Mostra que introduziu Duchamp nos EUA e deslocou eixo das artes completa cem anos
Em 1913 a Exibição Internacional de Arte Moderna eletrizou Manhattan e entrou para a história como Armory Show, por ter acontecido num depósito militar da rua 26 com a avenida Lexington.
Numa Nova York ainda provinciana, onde mulheres marchavam pelo direito ao voto, a vanguarda europeia causou certa indigestão intelectual.
Quando a mostra foi a Chicago, estudantes de arte quiseram queimar uma efígie de Matisse e atearam fogo em réplicas de suas obras.
Muitos tacharam de primitivo o artista, que teria errado ao pintar dedos a mais ou a menos nos pés da modelo que se exibia nua na tela.
Mudança de eixo
Duchamp, que quatro anos depois causaria novo escândalo com seu urinol em Nova York, fazia ali sua estreia na cidade que se tornou, com o Armory Show, o centro cultural do mundo, desbancando Paris, então farol das artes.
Urinol - Marcel Duchamp
"Isso tudo aconteceu no mesmo lugar, debaixo do mesmo teto", conta a historiadora americana Laurette McCarthy. "Embora a classe artística já conhecesse parte dessa produção, milhares de nova-iorquinos foram à exposição como a um evento social, curiosos pelo teor das críticas nos jornais."
Gail Stavitsky, outra historiadora que organiza com McCarthy uma mostra em homenagem ao centenário do Armory Show, sustenta, aliás, que a crítica de arte nos Estados Unidos surgiu com as reações acaloradas à mostra.
"Esse foi o nascimento da crítica de arte americana", diz Stavitsky. "Houve uma explosão do pensamento crítico, os jornais passaram a publicar resenhas de exposições quase todos os dias. Isso ajuda a derrubar o mito de que a América era um deserto intelectual até a o surgimento do expressionismo abstrato."
Nesse ponto, o movimento artístico que pôs Nova York no mapa algumas décadas mais tarde, com os arroubos agressivos de Jackson Pollock, também teve seu embrião no choque causado pela avalanche das vanguardas europeias do Armory Show.

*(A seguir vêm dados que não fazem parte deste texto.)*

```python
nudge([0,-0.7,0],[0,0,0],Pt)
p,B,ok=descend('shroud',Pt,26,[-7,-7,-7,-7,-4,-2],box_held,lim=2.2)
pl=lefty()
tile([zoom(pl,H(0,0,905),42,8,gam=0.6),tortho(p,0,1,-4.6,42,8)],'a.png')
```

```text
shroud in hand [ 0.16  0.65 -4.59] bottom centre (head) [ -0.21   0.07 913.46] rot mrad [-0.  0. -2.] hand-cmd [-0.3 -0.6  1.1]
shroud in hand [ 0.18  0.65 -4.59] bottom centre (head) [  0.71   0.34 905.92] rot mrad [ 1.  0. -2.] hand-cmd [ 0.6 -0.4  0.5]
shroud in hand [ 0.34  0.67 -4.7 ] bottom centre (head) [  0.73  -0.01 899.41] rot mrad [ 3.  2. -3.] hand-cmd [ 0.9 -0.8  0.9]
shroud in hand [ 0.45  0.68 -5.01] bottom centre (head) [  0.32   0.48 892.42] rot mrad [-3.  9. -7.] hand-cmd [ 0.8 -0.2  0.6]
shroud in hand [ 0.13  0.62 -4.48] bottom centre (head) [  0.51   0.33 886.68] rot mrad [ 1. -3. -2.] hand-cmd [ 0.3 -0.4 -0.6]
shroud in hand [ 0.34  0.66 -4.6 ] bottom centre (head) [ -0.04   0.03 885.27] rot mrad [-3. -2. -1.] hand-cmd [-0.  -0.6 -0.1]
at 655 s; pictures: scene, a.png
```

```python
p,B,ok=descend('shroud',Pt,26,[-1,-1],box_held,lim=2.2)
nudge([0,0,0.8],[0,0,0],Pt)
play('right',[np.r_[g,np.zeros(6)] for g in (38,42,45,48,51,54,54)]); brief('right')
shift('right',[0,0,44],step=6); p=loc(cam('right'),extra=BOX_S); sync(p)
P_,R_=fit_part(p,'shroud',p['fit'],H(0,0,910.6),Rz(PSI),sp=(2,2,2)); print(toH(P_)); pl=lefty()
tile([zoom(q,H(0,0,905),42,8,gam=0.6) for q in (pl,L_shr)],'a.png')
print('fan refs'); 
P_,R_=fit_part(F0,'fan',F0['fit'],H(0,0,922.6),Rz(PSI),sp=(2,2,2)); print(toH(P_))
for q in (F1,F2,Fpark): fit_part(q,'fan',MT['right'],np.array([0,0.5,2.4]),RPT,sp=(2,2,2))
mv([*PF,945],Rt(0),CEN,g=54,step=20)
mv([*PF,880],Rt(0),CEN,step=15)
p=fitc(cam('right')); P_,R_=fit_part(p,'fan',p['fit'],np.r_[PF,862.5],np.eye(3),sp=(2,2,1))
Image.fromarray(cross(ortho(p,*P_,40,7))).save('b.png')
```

"Até então, as cores na arte americana eram quase mortas", analisa Marilyn Kushner, da Sociedade Histórica de Nova York. "Aquele azul do Matisse e as cores vibrantes dos fovistas foram um assalto aos sentidos."
Kushner lembra também que, além das cores, as proporções distorcidas das figuras nas telas e a economia formal das obras de Brancusi causaram grande espanto.
Colecionismo
No afã por entrar na moda, a aristocracia americana arrematou grande parte das peças. Único dos grandes museus da cidade que já existia em 1913, o Metropolitan comprou o seu primeiro Cézanne.
Edward Hopper, então longe da fama que conquistaria mais tarde, vendeu sua primeira pintura, Sailing, em que retratou um veleiro.
"Grandes coleções de arte começaram com o Armory Show", conta Stavitsky. Tanto que uma feira de arte que ocorre até hoje na metrópole americana leva o nome da mostra. "Foi o ponto de partida para o levante das galeriasde arte."